Madison Metropolitan School District families wondering whether their students will have to wear masks or stay physically distanced in the classroom won’t likely have an answer this month.
“We are hoping to be able to announce those protocols in early August,” district spokesperson Tim LeMonds wrote in an email to the Cap Times Friday.
The district is planning a full return to in-person instruction five days a week this fall, with limited virtual options for some grades 6-12 students, after a year-and-a-half of virtual or hybrid learning.
The U.S. Centers for Disease Control and Prevention, meanwhile, issued draft guidance Friday on COVID-19 to districts that indicated vaccinated teachers and students do not need to wear masks. While all teachers have been eligible for the vaccine since spring, children under the age of 12 are not currently eligible.
The CDC guidance also recommends physical distancing of at least 3 feet between students inside classrooms, though it also states that distancing should not be a barrier to reopening. Instead, if physical distancing cannot be maintained, the guidance says, “it is especially important to layer multiple other prevention strategies, such as indoor masking.”
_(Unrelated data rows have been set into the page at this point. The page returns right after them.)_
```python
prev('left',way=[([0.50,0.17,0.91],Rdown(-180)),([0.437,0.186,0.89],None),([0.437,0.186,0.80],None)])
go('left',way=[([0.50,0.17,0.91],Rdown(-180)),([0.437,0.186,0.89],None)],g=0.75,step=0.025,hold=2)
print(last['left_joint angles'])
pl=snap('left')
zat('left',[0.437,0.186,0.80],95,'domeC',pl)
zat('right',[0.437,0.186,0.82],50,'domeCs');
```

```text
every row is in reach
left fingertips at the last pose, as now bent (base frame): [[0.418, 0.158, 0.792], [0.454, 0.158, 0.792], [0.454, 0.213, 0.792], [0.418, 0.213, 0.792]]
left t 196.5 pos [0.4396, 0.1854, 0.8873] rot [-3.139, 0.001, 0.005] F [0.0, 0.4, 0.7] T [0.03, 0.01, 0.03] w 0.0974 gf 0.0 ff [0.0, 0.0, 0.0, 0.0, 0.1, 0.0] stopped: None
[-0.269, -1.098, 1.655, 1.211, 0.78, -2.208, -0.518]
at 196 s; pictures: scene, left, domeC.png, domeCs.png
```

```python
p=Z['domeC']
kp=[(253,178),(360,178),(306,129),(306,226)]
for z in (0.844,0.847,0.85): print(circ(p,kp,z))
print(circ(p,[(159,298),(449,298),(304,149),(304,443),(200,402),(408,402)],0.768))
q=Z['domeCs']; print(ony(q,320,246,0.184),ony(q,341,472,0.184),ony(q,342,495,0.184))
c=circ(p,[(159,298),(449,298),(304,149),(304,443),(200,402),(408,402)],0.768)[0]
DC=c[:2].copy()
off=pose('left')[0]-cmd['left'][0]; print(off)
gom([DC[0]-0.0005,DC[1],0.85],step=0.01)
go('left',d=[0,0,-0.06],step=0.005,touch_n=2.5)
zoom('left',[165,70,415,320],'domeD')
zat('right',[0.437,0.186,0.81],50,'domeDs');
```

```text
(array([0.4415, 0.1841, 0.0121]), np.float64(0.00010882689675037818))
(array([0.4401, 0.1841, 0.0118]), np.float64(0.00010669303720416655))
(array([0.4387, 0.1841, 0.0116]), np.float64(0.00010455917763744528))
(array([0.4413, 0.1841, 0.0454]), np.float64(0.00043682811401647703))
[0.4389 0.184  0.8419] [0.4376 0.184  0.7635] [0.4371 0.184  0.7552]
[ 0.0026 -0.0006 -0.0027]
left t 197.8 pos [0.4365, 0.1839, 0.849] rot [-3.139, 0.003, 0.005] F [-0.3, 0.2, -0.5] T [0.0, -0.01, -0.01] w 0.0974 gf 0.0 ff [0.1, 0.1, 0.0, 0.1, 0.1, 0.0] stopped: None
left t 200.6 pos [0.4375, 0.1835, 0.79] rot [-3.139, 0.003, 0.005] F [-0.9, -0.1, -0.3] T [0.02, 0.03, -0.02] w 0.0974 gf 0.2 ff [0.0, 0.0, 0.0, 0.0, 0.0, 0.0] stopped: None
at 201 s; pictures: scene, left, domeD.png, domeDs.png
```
It also does not recommend cohorting — or separating students into groups for the day — vaccinated students together and unvaccinated students together, stating that the school has a responsibility to ensure any cohorting “is done in an equitable manner that does not perpetuate academic, racial, or other tracking.”
Local school officials have relied on guidance from organizations like the CDC and Public Health Madison & Dane County throughout the pandemic to help formulate rules and prevention strategies for school settings. The district was entirely virtual from March 2020 until March 2021, when it began a phased-in return to in-person instruction.
Early in the pandemic, many feared schools would be superspreader environments, but that has not borne out when mitigation strategies are in place. Younger people also are less likely to experience severe complications from contracting COVID-19 initially.
“Though COVID-19 outbreaks have occurred in school settings, multiple studies have shown that transmission rates within school settings, when multiple prevention strategies are in place, are typically lower than — or similar to — community transmission levels,” the CDC guidance states.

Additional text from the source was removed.